DDOT workers install a stop sign after a press conference on traffic safety initiatives in 2021.

WAMU/DCist / Jordan Pascale

Residents, Advisory Neighborhood Commissioners, and D.C. Councilmembers are concerned about changes the District Department of Transportation made to the traffic safety improvement request process for things like speed bumps and stop signs in residential areas. Some worry that past work they’ve put into highlighting traffic problems will be for nothing.

It’s the second change to the process since 2021 when Mayor Muriel Bowser and DDOT Director Everett Lott announced changes, heralding a more streamlined process to get traffic safety projects done more quickly amid rising traffic deaths – especially among children. The program allowed residents to submit requests directly to 3-1-1, which handles requests for safety improvements, without going through an ANC. But that doubled the number of requests in DDOT’s queue, and the department didn’t have the resources to meet the demand for changes, according to DDOT officials who spoke on background. The requests were processed on a first-come, first-served basis.

Now this year, DDOT is adding a new scoring and prioritization step, with a focus on equity, to make sure improvements are happening where they are most needed first.

Officials say they will do 800 traffic studies over the next year. Studies do not guarantee work will be done. Meanwhile, DDOT did a record 950 installations last year and seemingly 2,200 studies, according to Open Data D.C. and other documents. Studies do not guarantee work will be done. DDOT announced the first 200 study locations on a map here. They will be completed within 130 days.

DDOT also changed the name from the Traffic Safety Investigations program to the Traffic Safety Input program, noting a shift that residents can provide input, but aren’t guaranteed an investigation into their concerns.
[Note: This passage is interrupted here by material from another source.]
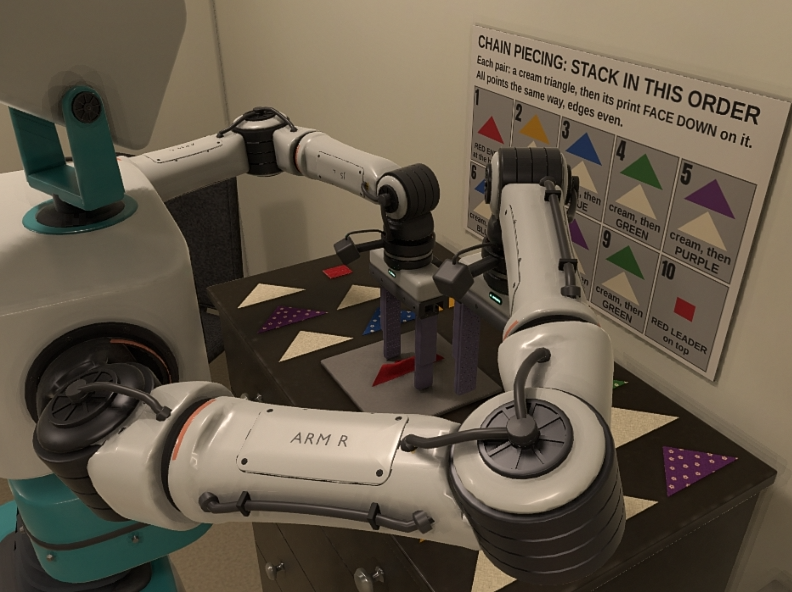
Residents who previously submitted requests received emails early this year that their issues were closed without warning. Almost all of the 2,300 requests were closed, but DDOT says they will remain in the system until the scoring system ranks them in the top 200, which will then be evaluated. DDOT has said that every request will be investigated – it just might take longer.

A breakdown of the factors that go into DDOT’s prioritization process.

Still, residents and ANC said they were confused, upset, and frustrated by the news. Colin Smith got an email that his request to check out the fast, busy intersection at Georgia Avenue and Eastern Avenue NW was closed. The intersection is near a Target and a major park. He says he often walks with his child to get to both locations and has had several near-misses with cars.

“It’s incredibly frustrating,” Smith said. “It’s like DDOT saying, ‘you recognize this as a concern, but we don’t think that you can actually recognize these (problems) – we trust ourselves more than we trust your experience of living and walking in this neighborhood… our algorithms say that this intersection is not dangerous enough to merit our attention now despite your repeated experiences with cars almost hitting you.’

“It just feels a little bit dismissive.”

ANC 5C07 Commissioner VJ Kapur has submitted more than 100 requests in his neighborhood in recent years. He said residents know their neighborhoods and live with the consequences of bad street design everyday.

“There are blocks where folks are looking out their windows all day and seeing driver behavior,” he said, noting that dangerous streets make neighbors feel less safe walking or biking. “I don’t presume that the agency goes to every intersection and spends all day every day looking at them the way we do.

“So the resident input in that sense is pretty important. Additionally, we are the ones who are the most at stake.”

In a statement, DDOT Director Everett Lott said it’s the department’s goal to improve the safety of all road users.

“The prioritization allows the agency to focus resources on areas in which additional planning and/or installations can most effectively improve safety,” Lott said. “TSI 2.0, along with DDOT’s robust portfolio of safety programs ensure we are building and maintaining a safe, equitable, and sustainable multimodal transportation system.”

Councilmember Charles Allen, the new head of the transportation committee, will get a briefing on the issue this week and the topic will be part of the committee’s oversight hearings with DDOT in the coming months, according to Allen spokesperson Erik Salmi.

Councilmember Janeese Lewis George (D-Ward 4) expressed her concern in her newsletter.

“I agree that we need greater equity considerations in how DDOT manages traffic safety requests and that it is important for DDOT to be able to prioritize the most dangerous streets and intersections for faster interventions,” she wrote. “However, I have several concerns about DDOT’s new system.”

She noted there is “little transparency about how prioritizations are actually made” and the system “seems to eliminate community input, which can be critical in identifying issues that do not show up in the data at first glance.”

Lewis George said it’s not acceptable that residents’ concerns aren’t guaranteed to be looked at by DDOT and that they may languish at the bottom of a pile of other requests.

Meanwhile, everyone interviewed said that if it is truly a resource problem at DDOT, they should be given more money to complete the necessary work.

“You can tell what people care about by what they fund,” Colin Smith said. “So if the argument is that the funding is not there, I think they need to say ‘we need more funding.’

“Let’s actually make D.C. a safe city for pedestrians and bikers – not just a city for people in their cars.”